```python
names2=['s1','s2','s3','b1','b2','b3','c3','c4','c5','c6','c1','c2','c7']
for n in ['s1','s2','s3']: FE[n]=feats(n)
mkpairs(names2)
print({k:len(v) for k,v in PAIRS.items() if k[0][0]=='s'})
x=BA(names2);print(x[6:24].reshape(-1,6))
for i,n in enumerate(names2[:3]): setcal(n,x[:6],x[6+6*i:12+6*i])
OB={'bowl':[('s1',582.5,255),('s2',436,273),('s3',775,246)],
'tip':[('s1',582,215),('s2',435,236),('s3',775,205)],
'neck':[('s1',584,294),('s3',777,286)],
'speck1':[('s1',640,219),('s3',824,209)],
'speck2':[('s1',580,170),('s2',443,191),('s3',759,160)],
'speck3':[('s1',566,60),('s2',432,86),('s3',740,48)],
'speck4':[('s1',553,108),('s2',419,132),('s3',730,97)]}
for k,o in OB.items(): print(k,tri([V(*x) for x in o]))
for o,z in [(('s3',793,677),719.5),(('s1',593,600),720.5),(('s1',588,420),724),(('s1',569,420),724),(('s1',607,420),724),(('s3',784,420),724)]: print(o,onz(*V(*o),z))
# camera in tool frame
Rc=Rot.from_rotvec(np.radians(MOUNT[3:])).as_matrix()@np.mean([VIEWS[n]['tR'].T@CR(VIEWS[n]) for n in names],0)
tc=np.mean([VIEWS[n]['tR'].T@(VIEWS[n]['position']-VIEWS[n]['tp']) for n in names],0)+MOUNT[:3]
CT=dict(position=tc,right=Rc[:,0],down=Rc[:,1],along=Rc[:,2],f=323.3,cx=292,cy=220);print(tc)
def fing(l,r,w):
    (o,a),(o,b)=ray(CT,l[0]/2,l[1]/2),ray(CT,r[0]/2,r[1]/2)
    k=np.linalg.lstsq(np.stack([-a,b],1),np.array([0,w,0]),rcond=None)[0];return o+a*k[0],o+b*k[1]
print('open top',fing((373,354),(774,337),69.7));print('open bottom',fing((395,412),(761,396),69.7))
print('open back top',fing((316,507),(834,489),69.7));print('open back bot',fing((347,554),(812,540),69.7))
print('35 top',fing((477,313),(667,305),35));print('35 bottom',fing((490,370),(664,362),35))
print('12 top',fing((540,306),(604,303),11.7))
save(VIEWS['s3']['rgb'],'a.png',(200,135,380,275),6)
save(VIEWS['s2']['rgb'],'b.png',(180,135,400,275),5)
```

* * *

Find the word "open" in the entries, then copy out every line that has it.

print('open top',fing((373,354),(774,337),69.7));print('open bottom',fing((395,412),(761,396),69.7))
print('open back top',fing((316,507),(834,489),69.7));print('open back bot',fing((347,554),(812,540),69.7))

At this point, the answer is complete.